L’aspirazione all’intelligenza artificiale è vecchia quanto la capacità dell’uomo di riflettere su se stesso, sul mondo che lo circonda e sul suo modo di percepirlo e di modificarlo. Sin da quando ha avuto mezzi tecnici sufficienti, l’uomo si è dedicato alla costruzione di macchine e meccanismi capaci di simulare un comportamento intelligente.
Tuttavia è solo da ” poco tempo” che sono disponibili le tecnologie adeguate per lo sviluppo di sistemi intelligenti così che, quasi simultaneamente, si è giunti nei paesi avanzati a considerare di fondamentale importanza l’intelligenza artificiale ed i sistemi esperti in particolare.
Lo studio dell’intelligenza artificiale è senz’altro uno dei campi più stimolanti che si è sviluppato dall’avvento della tecnologia dei computer. Esso coinvolge varie e diverse discipline, come ad esempio la filosofia della mente, la psicologia cognitiva, la linguistica, oltre alla fisica, alla matematica e ad altri campi della scienza e della meccanica relativi specificamente alla realizzazione delle macchine.
Parallelamente agli sviluppi della cosiddetta informatica “classica”, che studia algoritmi e sequenze di istruzioni e procedure, si è sviluppata una ricerca per tentare di simulare ed emulare attraverso i computer alcuni dei comportamenti ritenuti caratteristici dell’intelletto umano. Questa ricerca ha preso il nome di Intelligenza Artificiale.


L’intelligenza artificiale trova già applicazione in diversi settori ( finanziario, medico, immobiliare, gestione del rischio)
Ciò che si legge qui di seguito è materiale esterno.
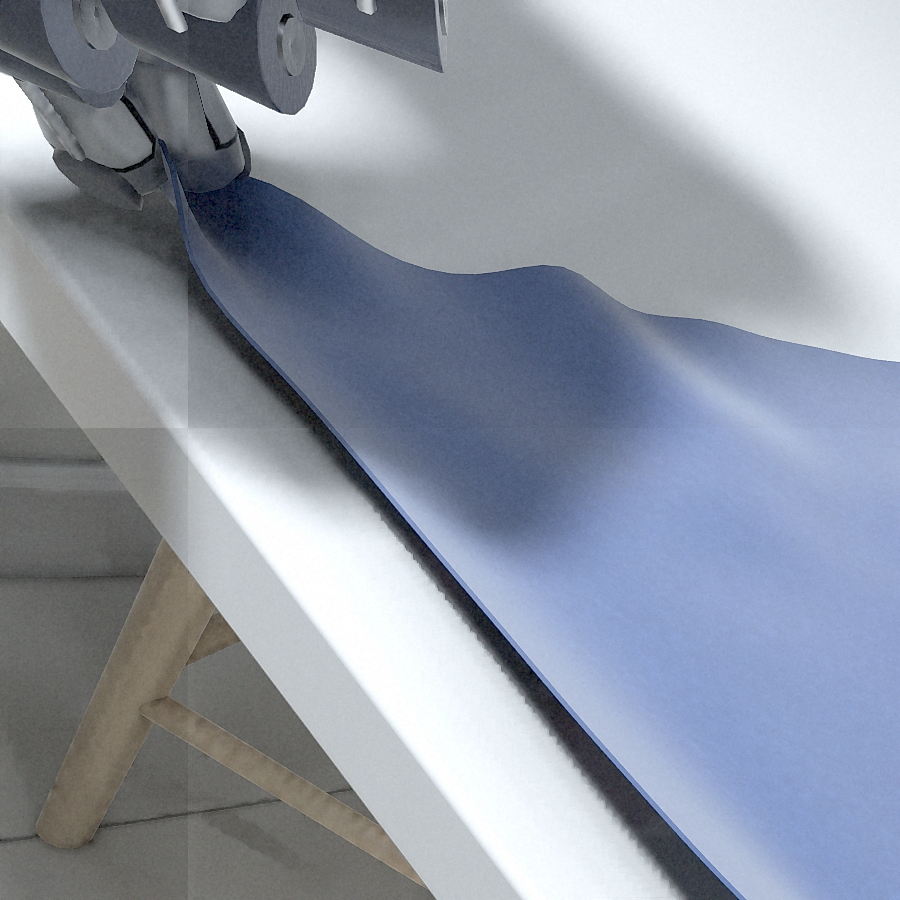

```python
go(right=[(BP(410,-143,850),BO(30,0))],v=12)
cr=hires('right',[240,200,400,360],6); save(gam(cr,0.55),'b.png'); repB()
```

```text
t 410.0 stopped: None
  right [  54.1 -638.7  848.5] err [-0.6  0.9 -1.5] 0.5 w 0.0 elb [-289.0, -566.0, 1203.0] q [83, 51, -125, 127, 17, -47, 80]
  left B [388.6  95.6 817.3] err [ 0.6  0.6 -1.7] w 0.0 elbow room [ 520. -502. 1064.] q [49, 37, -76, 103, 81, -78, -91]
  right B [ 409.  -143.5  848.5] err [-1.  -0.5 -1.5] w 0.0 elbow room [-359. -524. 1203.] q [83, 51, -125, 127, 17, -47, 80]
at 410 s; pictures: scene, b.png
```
A.I. nei mercati finanziari

Tuttavia la sua diffusione nel settore giuridico/legale è, per ora, limitata,anche se già si intravedono quali potranno essere i futuri sviluppi e le conseguenti problematiche di carattere etico che saranno da affrontare. La domanda, però, a cui questo articolo vuole rispondere è se l’intelligenza artificiale potrà sostituire la professione giuridico/legale.

Facciamo il punto.

Applicazioni nel sistema giuridico.

Alla fine degli anni ‘70, l’interesse della ricerca informatico-giuridica si è spostato progressivamente verso l’intelligenza artificiale e, in particolare, verso la realizzazione di sistemi basati sulla conoscenza giuridica.
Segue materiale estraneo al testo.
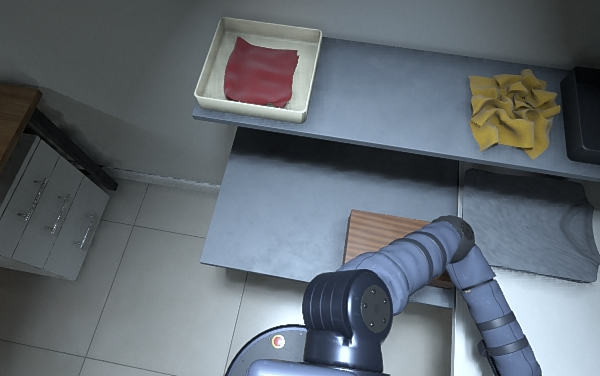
Il sostanziale fallimento dell’informatizzazione della attività giuridica in senso stretto attraverso le tecniche informatiche tradizionali ha spinto gli operatori a ricorrere alle tecnologie proprie dell’intelligenza artificiale, sulle quali si sono riversate le stesse aspettative e i timori che accompagnarono il primo ingresso dell’informatica nel mondo del diritto.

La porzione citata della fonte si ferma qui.